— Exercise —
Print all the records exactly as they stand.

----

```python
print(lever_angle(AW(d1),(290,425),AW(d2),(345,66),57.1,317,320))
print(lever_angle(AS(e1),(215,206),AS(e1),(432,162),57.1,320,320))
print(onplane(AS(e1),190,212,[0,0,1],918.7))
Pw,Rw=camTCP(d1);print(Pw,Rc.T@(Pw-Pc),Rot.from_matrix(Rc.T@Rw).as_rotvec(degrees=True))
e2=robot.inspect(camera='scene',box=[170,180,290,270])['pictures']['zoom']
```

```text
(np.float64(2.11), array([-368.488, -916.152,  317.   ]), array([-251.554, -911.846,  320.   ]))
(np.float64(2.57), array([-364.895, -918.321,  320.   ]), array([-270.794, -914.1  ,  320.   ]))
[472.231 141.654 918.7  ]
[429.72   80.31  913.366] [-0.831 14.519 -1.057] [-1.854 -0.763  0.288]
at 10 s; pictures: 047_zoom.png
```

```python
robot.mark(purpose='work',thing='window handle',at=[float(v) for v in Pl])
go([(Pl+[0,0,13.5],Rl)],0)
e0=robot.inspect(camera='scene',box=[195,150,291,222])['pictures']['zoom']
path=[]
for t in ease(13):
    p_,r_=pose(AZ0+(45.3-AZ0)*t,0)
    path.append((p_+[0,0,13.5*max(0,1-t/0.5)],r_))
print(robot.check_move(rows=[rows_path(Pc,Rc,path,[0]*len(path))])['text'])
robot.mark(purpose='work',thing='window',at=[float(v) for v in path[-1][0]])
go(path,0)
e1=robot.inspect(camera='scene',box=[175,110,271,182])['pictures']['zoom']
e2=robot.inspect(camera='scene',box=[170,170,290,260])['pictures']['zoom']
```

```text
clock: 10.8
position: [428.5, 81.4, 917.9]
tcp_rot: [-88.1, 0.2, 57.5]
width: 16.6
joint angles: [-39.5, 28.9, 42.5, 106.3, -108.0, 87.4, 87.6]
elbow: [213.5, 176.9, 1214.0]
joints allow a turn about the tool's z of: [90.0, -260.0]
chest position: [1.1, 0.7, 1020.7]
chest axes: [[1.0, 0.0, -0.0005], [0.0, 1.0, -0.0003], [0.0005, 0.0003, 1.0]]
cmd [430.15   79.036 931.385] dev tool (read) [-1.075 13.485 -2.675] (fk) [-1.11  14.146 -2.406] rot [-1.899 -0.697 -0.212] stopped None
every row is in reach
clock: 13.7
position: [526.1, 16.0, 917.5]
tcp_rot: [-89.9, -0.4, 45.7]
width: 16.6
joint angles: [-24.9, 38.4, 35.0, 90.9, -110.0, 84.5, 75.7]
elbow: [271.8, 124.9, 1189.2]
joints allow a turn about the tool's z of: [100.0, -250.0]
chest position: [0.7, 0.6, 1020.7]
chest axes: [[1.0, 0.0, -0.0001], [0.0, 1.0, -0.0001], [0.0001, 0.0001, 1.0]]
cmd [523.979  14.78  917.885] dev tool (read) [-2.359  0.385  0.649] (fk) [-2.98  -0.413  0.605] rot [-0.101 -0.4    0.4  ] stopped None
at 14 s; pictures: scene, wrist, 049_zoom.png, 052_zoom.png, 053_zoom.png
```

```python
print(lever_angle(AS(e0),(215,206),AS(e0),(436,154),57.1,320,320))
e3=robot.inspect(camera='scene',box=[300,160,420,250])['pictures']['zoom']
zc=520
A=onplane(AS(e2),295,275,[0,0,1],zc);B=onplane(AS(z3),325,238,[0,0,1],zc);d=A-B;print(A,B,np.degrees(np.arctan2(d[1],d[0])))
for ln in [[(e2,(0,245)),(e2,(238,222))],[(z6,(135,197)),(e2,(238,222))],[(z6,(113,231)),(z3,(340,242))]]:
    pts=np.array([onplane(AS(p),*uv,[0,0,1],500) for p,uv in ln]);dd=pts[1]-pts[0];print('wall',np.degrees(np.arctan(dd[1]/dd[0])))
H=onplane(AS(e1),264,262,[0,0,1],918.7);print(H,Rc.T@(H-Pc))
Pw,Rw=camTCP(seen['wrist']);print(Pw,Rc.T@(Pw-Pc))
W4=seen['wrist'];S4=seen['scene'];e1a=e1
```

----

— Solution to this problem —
```python
print(lever_angle(AW(d1),(290,425),AW(d2),(345,66),57.1,317,320))
print(lever_angle(AS(e1),(215,206),AS(e1),(432,162),57.1,320,320))
print(onplane(AS(e1),190,212,[0,0,1],918.7))
Pw,Rw=camTCP(d1);print(Pw,Rc.T@(Pw-Pc),Rot.from_matrix(Rc.T@Rw).as_rotvec(degrees=True))
e2=robot.inspect(camera='scene',box=[170,180,290,270])['pictures']['zoom']
```

```text
(np.float64(2.11), array([-368.488, -916.152,  317.   ]), array([-251.554, -911.846,  320.   ]))
(np.float64(2.57), array([-364.895, -918.321,  320.   ]), array([-270.794, -914.1  ,  320.   ]))
[472.231 141.654 918.7  ]
[429.72   80.31  913.366] [-0.831 14.519 -1.057] [-1.854 -0.763  0.288]
at 10 s; pictures: 047_zoom.png
```

```python
robot.mark(purpose='work',thing='window handle',at=[float(v) for v in Pl])
go([(Pl+[0,0,13.5],Rl)],0)
e0=robot.inspect(camera='scene',box=[195,150,291,222])['pictures']['zoom']
path=[]
for t in ease(13):
    p_,r_=pose(AZ0+(45.3-AZ0)*t,0)
    path.append((p_+[0,0,13.5*max(0,1-t/0.5)],r_))
print(robot.check_move(rows=[rows_path(Pc,Rc,path,[0]*len(path))])['text'])
robot.mark(purpose='work',thing='window',at=[float(v) for v in path[-1][0]])
go(path,0)
e1=robot.inspect(camera='scene',box=[175,110,271,182])['pictures']['zoom']
e2=robot.inspect(camera='scene',box=[170,170,290,260])['pictures']['zoom']
```

```text
clock: 10.8
position: [428.5, 81.4, 917.9]
tcp_rot: [-88.1, 0.2, 57.5]
width: 16.6
joint angles: [-39.5, 28.9, 42.5, 106.3, -108.0, 87.4, 87.6]
elbow: [213.5, 176.9, 1214.0]
joints allow a turn about the tool's z of: [90.0, -260.0]
chest position: [1.1, 0.7, 1020.7]
chest axes: [[1.0, 0.0, -0.0005], [0.0, 1.0, -0.0003], [0.0005, 0.0003, 1.0]]
cmd [430.15   79.036 931.385] dev tool (read) [-1.075 13.485 -2.675] (fk) [-1.11  14.146 -2.406] rot [-1.899 -0.697 -0.212] stopped None
every row is in reach
clock: 13.7
position: [526.1, 16.0, 917.5]
tcp_rot: [-89.9, -0.4, 45.7]
width: 16.6
joint angles: [-24.9, 38.4, 35.0, 90.9, -110.0, 84.5, 75.7]
elbow: [271.8, 124.9, 1189.2]
joints allow a turn about the tool's z of: [100.0, -250.0]
chest position: [0.7, 0.6, 1020.7]
chest axes: [[1.0, 0.0, -0.0001], [0.0, 1.0, -0.0001], [0.0001, 0.0001, 1.0]]
cmd [523.979  14.78  917.885] dev tool (read) [-2.359  0.385  0.649] (fk) [-2.98  -0.413  0.605] rot [-0.101 -0.4    0.4  ] stopped None
at 14 s; pictures: scene, wrist, 049_zoom.png, 052_zoom.png, 053_zoom.png
```

```python
print(lever_angle(AS(e0),(215,206),AS(e0),(436,154),57.1,320,320))
e3=robot.inspect(camera='scene',box=[300,160,420,250])['pictures']['zoom']
zc=520
A=onplane(AS(e2),295,275,[0,0,1],zc);B=onplane(AS(z3),325,238,[0,0,1],zc);d=A-B;print(A,B,np.degrees(np.arctan2(d[1],d[0])))
for ln in [[(e2,(0,245)),(e2,(238,222))],[(z6,(135,197)),(e2,(238,222))],[(z6,(113,231)),(z3,(340,242))]]:
    pts=np.array([onplane(AS(p),*uv,[0,0,1],500) for p,uv in ln]);dd=pts[1]-pts[0];print('wall',np.degrees(np.arctan(dd[1]/dd[0])))
H=onplane(AS(e1),264,262,[0,0,1],918.7);print(H,Rc.T@(H-Pc))
Pw,Rw=camTCP(seen['wrist']);print(Pw,Rc.T@(Pw-Pc))
W4=seen['wrist'];S4=seen['scene'];e1a=e1
```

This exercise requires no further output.